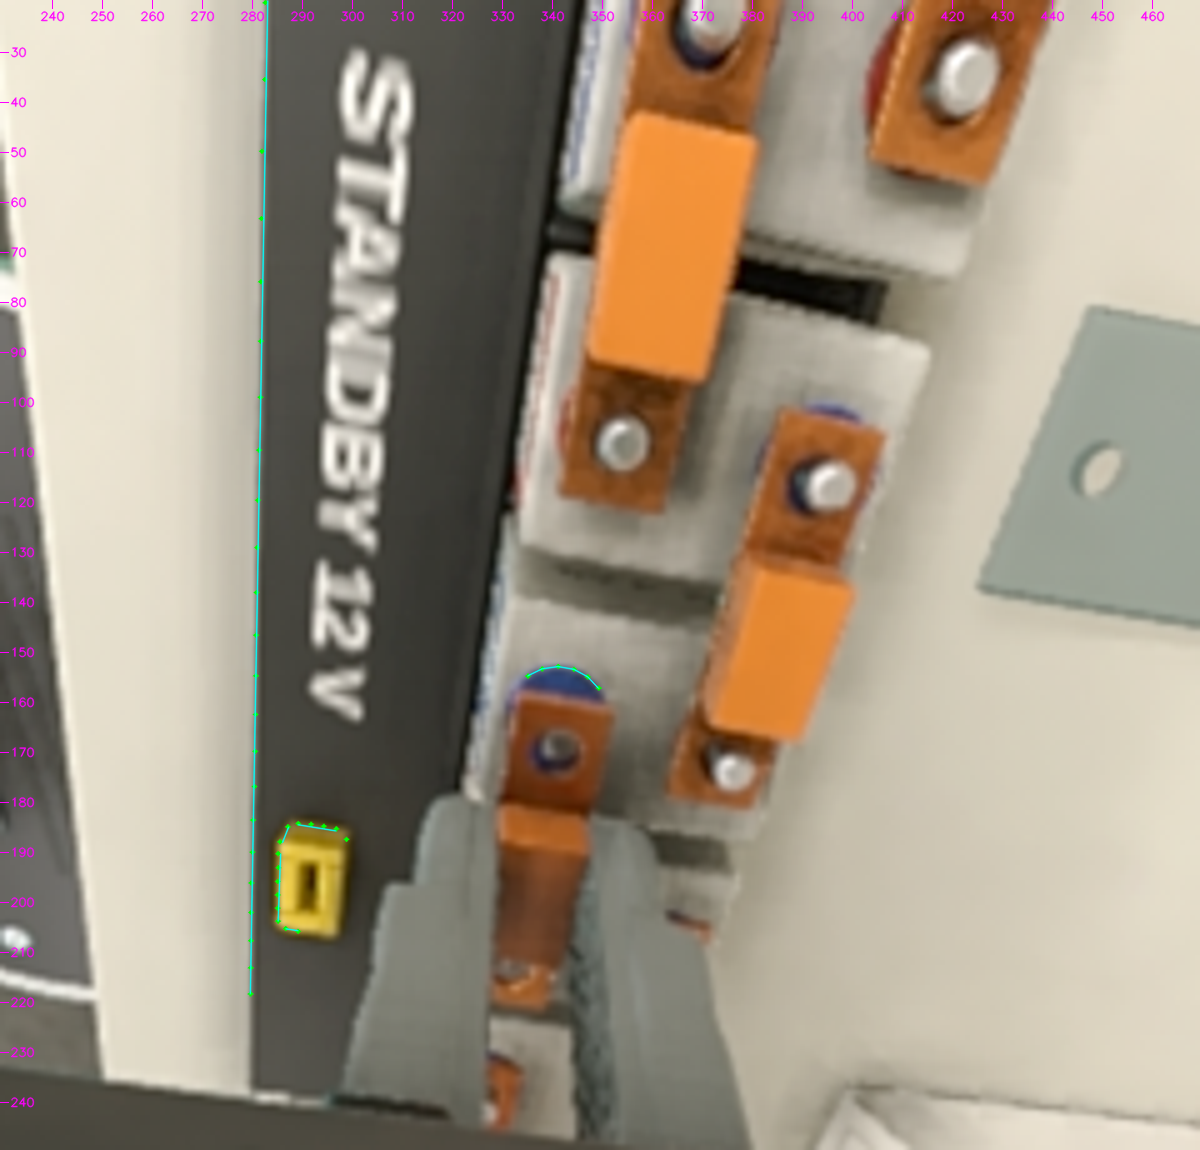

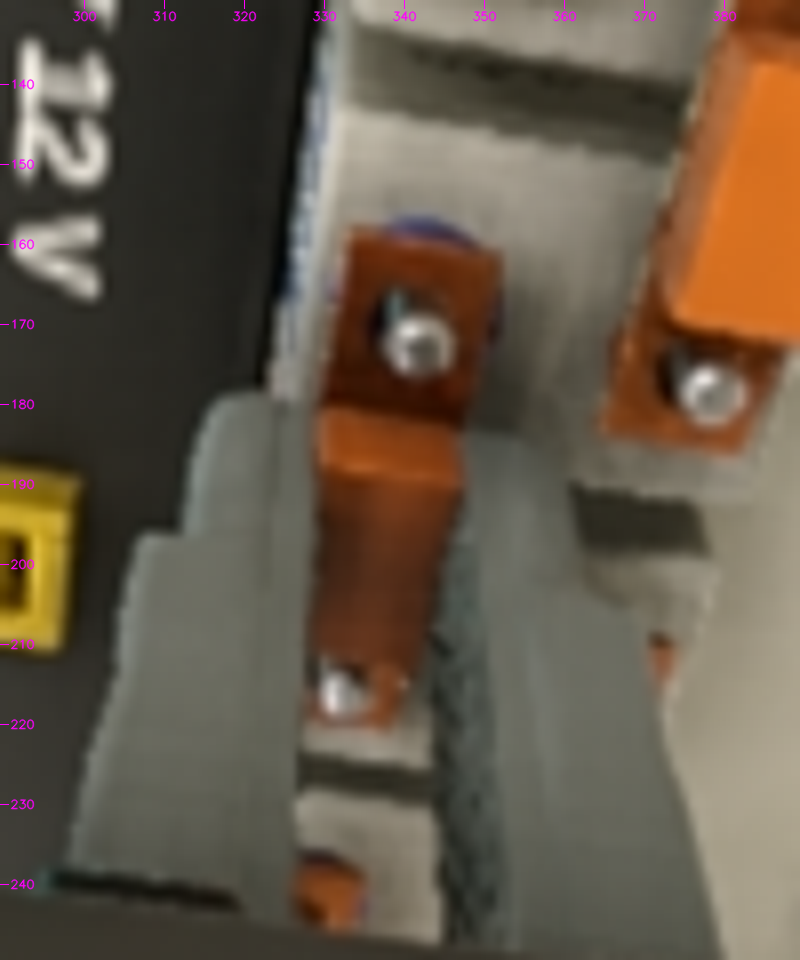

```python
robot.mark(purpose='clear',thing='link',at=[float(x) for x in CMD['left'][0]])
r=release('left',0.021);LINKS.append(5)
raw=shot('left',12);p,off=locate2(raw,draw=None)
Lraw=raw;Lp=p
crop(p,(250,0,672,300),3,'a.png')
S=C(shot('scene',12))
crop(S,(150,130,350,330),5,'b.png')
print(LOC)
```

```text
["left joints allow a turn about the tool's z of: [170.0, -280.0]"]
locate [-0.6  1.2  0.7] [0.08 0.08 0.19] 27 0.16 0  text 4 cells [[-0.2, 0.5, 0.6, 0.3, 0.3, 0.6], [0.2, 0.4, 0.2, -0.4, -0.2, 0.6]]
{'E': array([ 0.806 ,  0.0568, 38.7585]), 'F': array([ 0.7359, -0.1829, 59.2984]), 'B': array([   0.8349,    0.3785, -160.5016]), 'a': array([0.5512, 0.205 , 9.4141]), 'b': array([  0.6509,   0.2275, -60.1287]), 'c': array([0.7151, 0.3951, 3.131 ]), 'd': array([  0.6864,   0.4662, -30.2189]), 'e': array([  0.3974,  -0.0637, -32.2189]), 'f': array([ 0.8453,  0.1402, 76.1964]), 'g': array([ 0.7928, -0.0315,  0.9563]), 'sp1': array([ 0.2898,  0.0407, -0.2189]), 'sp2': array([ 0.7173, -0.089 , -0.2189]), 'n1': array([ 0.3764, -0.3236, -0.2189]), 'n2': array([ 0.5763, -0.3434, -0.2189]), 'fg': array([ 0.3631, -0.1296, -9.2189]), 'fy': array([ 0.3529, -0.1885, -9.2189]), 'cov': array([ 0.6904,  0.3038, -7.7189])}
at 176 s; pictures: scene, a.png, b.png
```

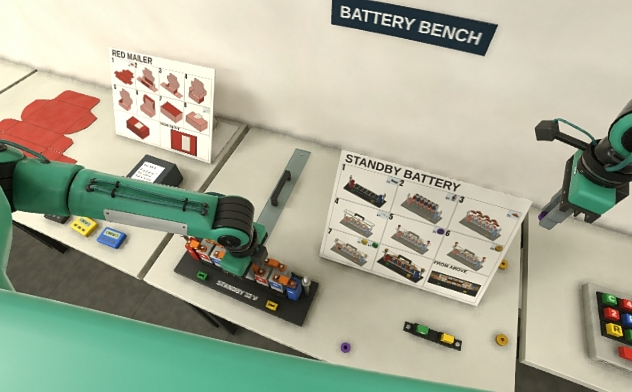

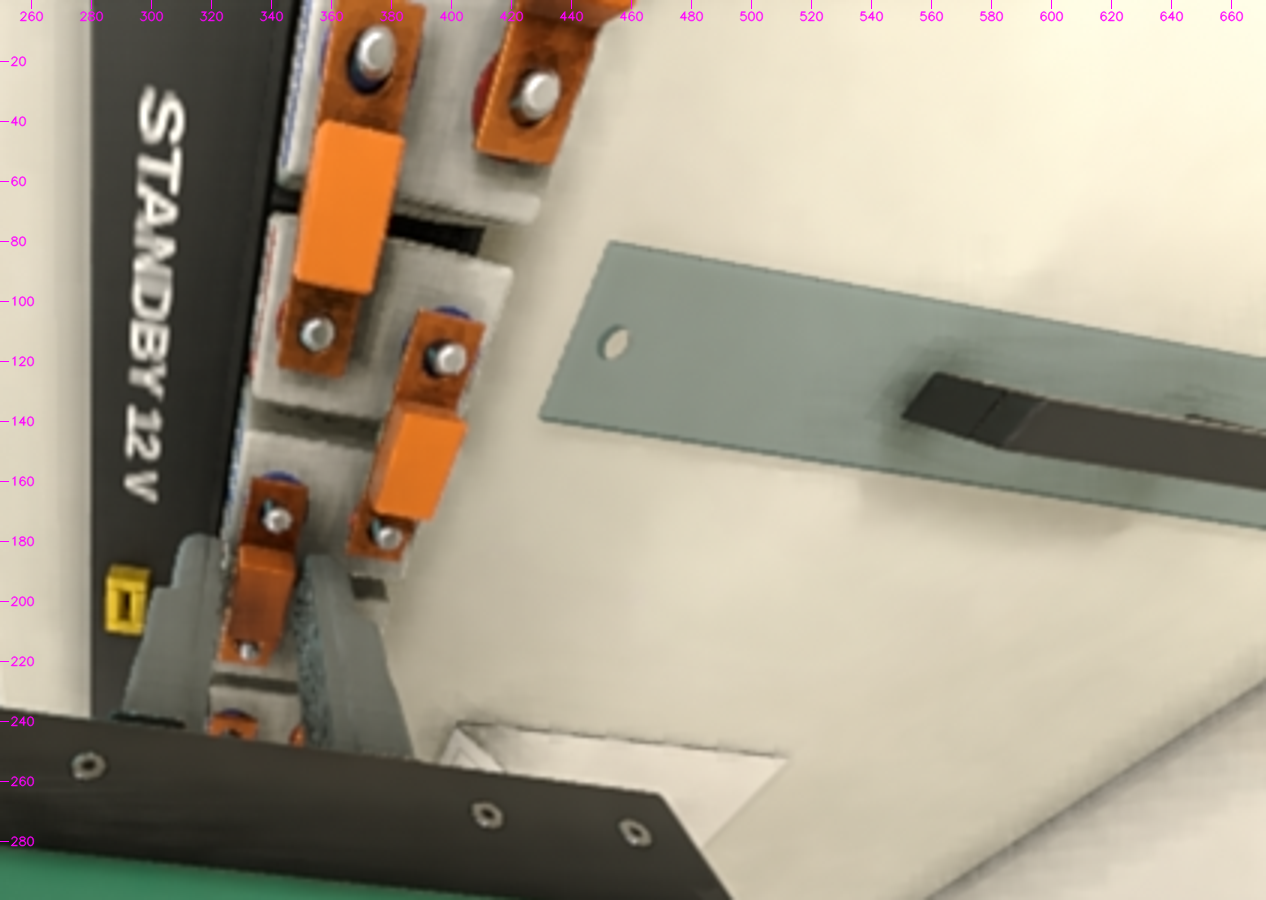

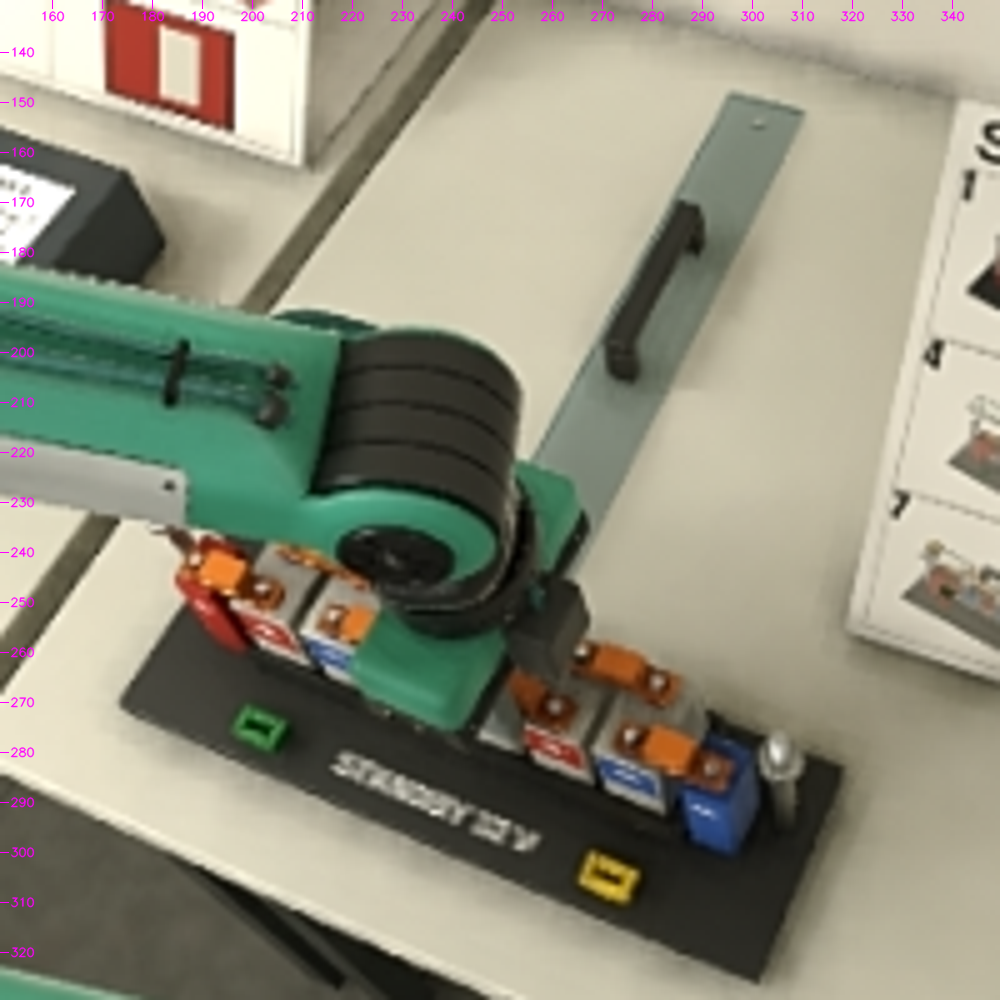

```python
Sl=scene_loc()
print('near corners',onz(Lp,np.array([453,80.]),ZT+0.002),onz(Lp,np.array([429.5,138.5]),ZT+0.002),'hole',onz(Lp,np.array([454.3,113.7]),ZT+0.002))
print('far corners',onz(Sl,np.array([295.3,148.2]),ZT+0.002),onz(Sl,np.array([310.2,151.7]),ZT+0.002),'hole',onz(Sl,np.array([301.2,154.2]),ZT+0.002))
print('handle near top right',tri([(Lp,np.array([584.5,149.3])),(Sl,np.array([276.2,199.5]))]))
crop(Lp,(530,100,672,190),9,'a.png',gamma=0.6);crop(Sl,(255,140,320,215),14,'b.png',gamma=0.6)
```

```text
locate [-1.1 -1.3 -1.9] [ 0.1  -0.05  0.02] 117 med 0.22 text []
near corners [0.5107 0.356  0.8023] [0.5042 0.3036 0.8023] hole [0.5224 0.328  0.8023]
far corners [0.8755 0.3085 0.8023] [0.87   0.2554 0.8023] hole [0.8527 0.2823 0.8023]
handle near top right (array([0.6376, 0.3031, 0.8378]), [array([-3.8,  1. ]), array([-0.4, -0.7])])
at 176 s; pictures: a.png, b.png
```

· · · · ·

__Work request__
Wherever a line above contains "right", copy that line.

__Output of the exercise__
print('handle near top right',tri([(Lp,np.array([584.5,149.3])),(Sl,np.array([276.2,199.5]))]))
handle near top right (array([0.6376, 0.3031, 0.8378]), [array([-3.8,  1. ]), array([-0.4, -0.7])])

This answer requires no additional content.